If the symptoms of complicated grief don’t look any different than those of normal grief, how can we tell the two apart? Right now, advocates for its inclusion argue that the major clinical difference between the two has to do with the duration of these symptoms. In their view, complicated grief can be identified as early as six months after a loss. But research indicates that many people are still in the grips of their grief at this point: In the Slate study, a quarter said they felt normal only “one to two years” after the loss. A mere 30 percent of the respondents reported feeling “normal” or symptom-free again within six months after a major loss. Another large study conducted by George Bonanno and his colleagues at Columbia University found that many mourners reported a long grieving process, with symptoms waning anywhere from six months post-loss to 18 months post-loss.
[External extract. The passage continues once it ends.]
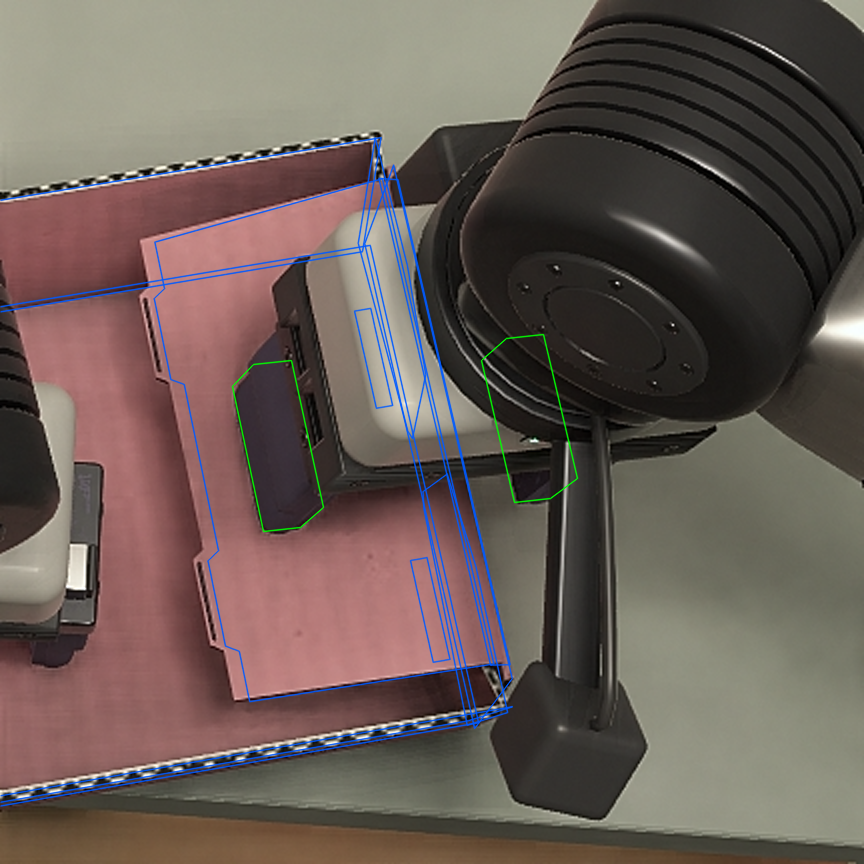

So what are the downsides of treating grief as a disease? For one thing, more people will be prescribed antidepressants that can have adverse physical and psychological side effects, including increased risk of suicide and addiction and withdrawal problems. (To date, the research has consistently shown that grief counseling and medications do not alleviate grief; they seem most helpful in the cases of people who had pre-existing mental health issues.) It also means that more people will feel shame and embarrassment about not grieving “properly” or getting over their loss fast enough. And the very language of “symptoms” and “duration” seems only to further diminish the significant event that precipitated these feelings in the first place—the death of a beloved person who can’t be replaced.
The inclusion of the diagnosis would be less troubling if we lived in a culture that better understood the fact that grief takes time—and knew how to support it. People used to wear mourning clothes for a year or more, and many cultures have mourning rituals that cluster around the first anniversary of a death. But in the 20th century, Americans began to see the experience primarily as a private and a psychological one rather than a communal one, popularizing Elisabeth Kübler-Ross’ tidy “stage theory” of grief (which moves from “denial” to “acceptance”), and valorizing a “muscling-through-it” approach, to damaging effect.
The truth is that grief is a profound emotional process with very real biological symptoms that can endure for months. For many mourners, grief brings with it feelings of isolation, since a person who occupied a crucial role in your life is gone. It’s easy to see how turning grief into a disease could lead to further feelings of being out of step with those around you—a feeling that already haunts many mourners.
It would be a shame for this to happen. Grief is part of what it means to be human—one of our most significant rites of passage. The majority of mourners do not need medical treatment. They need love, compassion, patience, and a little bit of understanding from their friends, families and colleagues. The truth about grief is that it hurts. It can hurt for a long time—even for years.
That’s because grief is intricately bound up with love. As Thomas Lynch elegantly put it, “Grief is the price we pay for being close to one another. If we want to avoid our grief,” he said, “we simply avoid each other.”